The entertainers on the stage went through their paces. They were all familiar to Chiun from his channel surfing. He wondered if these actors thought there was some sort of supposed secret hypnotic quality that came from referring to the carpenter as "Jay-sus-uh. "

The greed-preachers were experts when it came to flogging simpleminded viewers into a state that was equal parts ecstasy and pain. When they attained that level, crimson-faced and weeping, brandishing their pudgy hands aloft like baseball fans rehearsing a coordinated wave, the salesman at the podium had little difficulty separating them from any cash they carried. Some of them collapsed, while others hopped about and babbled gibberish, like caricatures of small children pretending to speak a foreign language.

Chiun, despite the entertainment, was instantly aware of the first two Cajun gunmen slipping into the auditorium. He left his charges with strict orders to remain exactly where they were, awaiting his return.

Three more assassins were inside the auditorium as Chiun approached the first he had seen. They kept their weapons out of sight, but it was obvious that they were armed, with awkward bulges visible beneath the jackets they would not have worn this night if they had nothing to conceal.
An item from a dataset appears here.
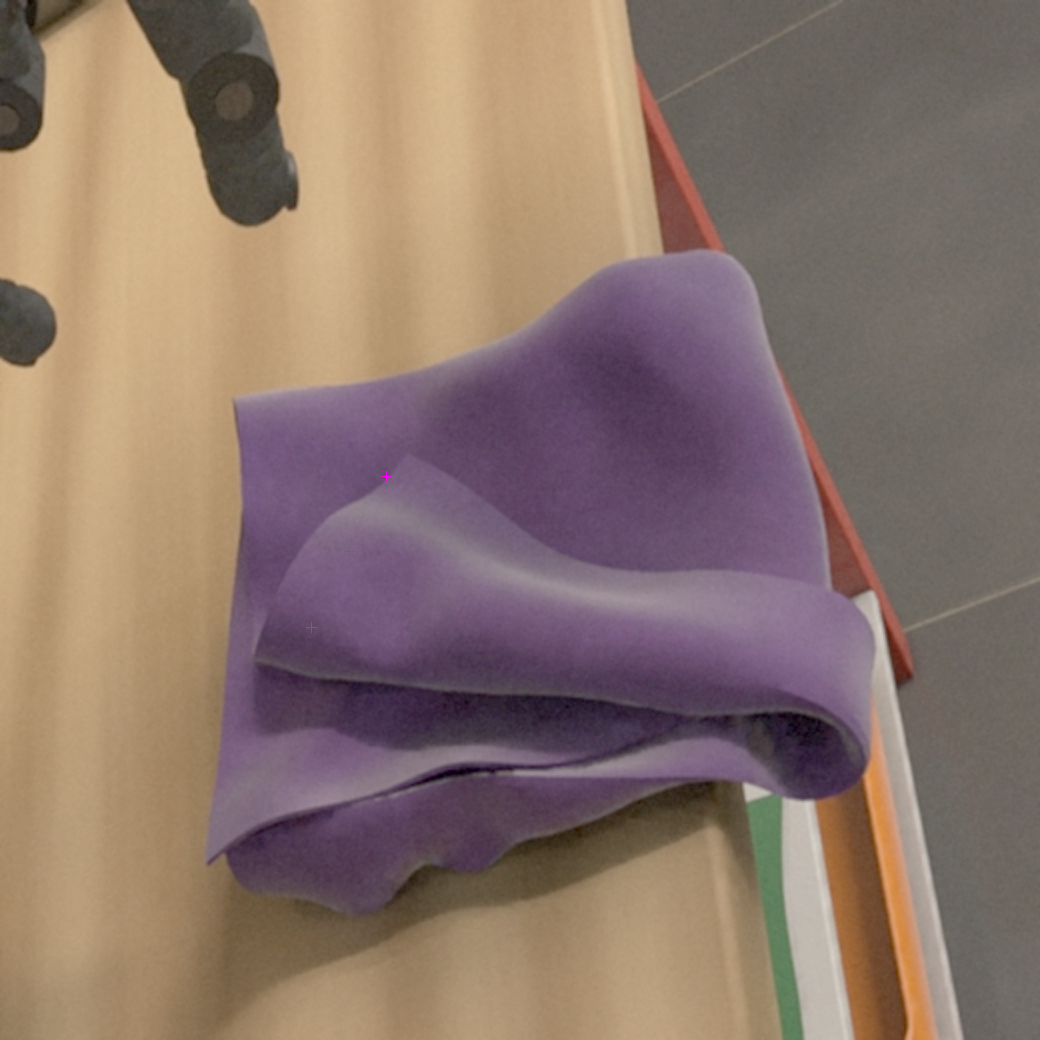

Chiun had no idea if they had been forewarned to watch for a Korean, but he knew beyond the shadow of a doubt that nothing in their wasted lifetimes had prepared them to confront a Master of Sinanju. He was standing at the first one's elbow by the time his adversary knew that he was being hunted in the crowd. Too late, the big man with the rubber skull mask tried to draw his weapon, dead before he reached it from a strike no human eye could follow. It was child's play for Chiun to hold him upright, although the dead man's head wobbled as they moved together through the press of worshipers who were compelled to stand against the back wall of the auditorium for lack of seats. Ahead of him, a second gunman-this one with the plastic face and dangling hair of Fabio-glanced over, saw his comrade coming, and began to drift toward him, clearly having failed to spot his targets in the crowd.

When the second gunman came within arm's reach, Chiun reached around the corpse and delivered another lightning strike. Half of Fabio's unyielding countenance imploded. Chiun was now bracing two dead men and looking for a place where he could prop them up together without setting off a stampede and a chorus of screaming.

Then he saw movement on stage, far below. The hulking, hairy man-thing he had last seen at Desire House was charging at the startled minister. As Chiun dropped his pair of corpses, the manlike demon swept away the preacher. One of the wolf-dogs ran on stage with the creature.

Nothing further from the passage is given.